Ontem foi dia do pai regressar ao trabalho e, por conseguinte, de eu ficar sozinha com a Laura e tentar organizar-me para, ao final do dia, estar sozinha com os dois. E fiquem já a saber que… sobrevivemos! 
Tinha marcado a minha primeira massagem pós-parto – regressei, passados três anos, às mesmas mãos, as da Ana Paula, que me ajudaram a recuperar a cintura após a cesariana do Vicente! E a pensar no stress matinal, marquei para o início da tarde e, ainda assim, para lá estar a horas foi preciso começar a despachar-me logo que pai e filho saíram de manhã, entre choros, fome, fraldas para trocar, foi até sair de casa. Entretanto, já como último recurso, lembrei-me de ir buscar o sling do Vicente e foi remédio santo. Não sei porquê, mas tenho cá para mim que esta miúda vai andar muito ao peito para se acalmar e para eu conseguir dar conta do recado nas outras frentes. 
Superado o primeiro teste; aproveitei para ir buscar o Vicente de seguida, sem o pai a horas ao final do dia para ajudar com os banhos e com o jantar, o melhor era começar a despachar um de cada vez, o mais cedo possível. Com a Laura num sono profundo, que ninguém se atreve sequer a pensar em interromper, pedi para me trazerem o Vicente à porta para não ter que a tirar do carro. Correu bem e até parece que é comum darem esta ajuda quando os pais estão com outros filhos no carro.

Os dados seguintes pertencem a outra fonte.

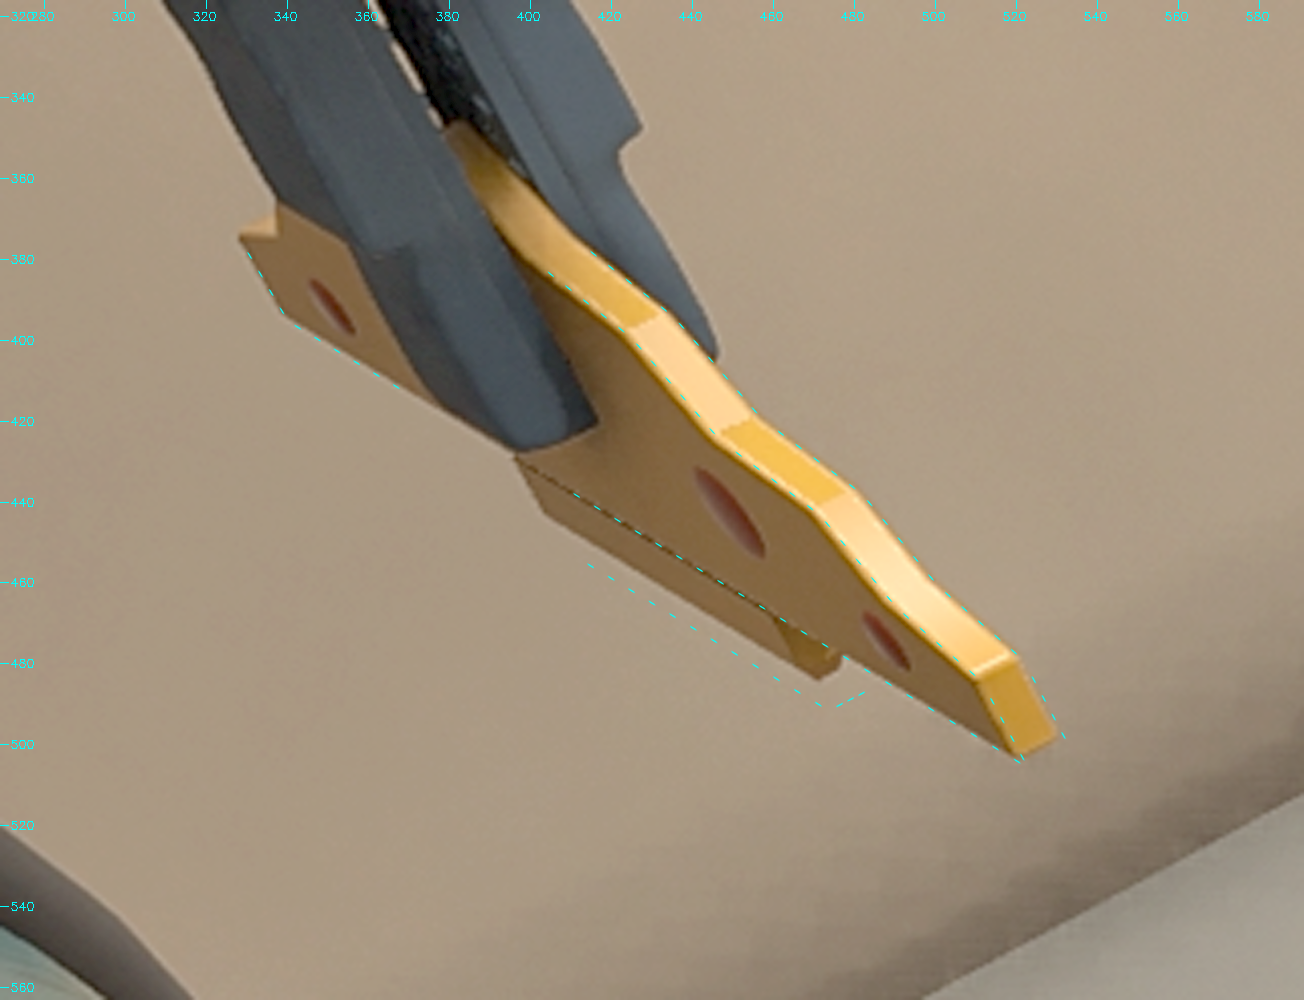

O Vicente ficou super feliz, e eu também, que já tinha muitas saudades das nossas rotinas e estava já a ficar um bocadinho triste de andar um pouco mais ausente! 
Eu sou apologista que, nos dias mais complicados, em que temos mais coisas para fazer, ou em que nos falta a ajuda para dividir tarefas, o melhor é tentar conseguir fazer tudo com tempo… tempo para negociar o banho, tenho para conseguir fazer o jantar e a sopa (que acaba sempre nestes dias mais atarefados), tempo para brincar e ver aquele episódio dos desenhos animados, antes de jantar, que não pode faltar. Tempo que nos ajuda a não perder a paciência e a evitar algumas birras!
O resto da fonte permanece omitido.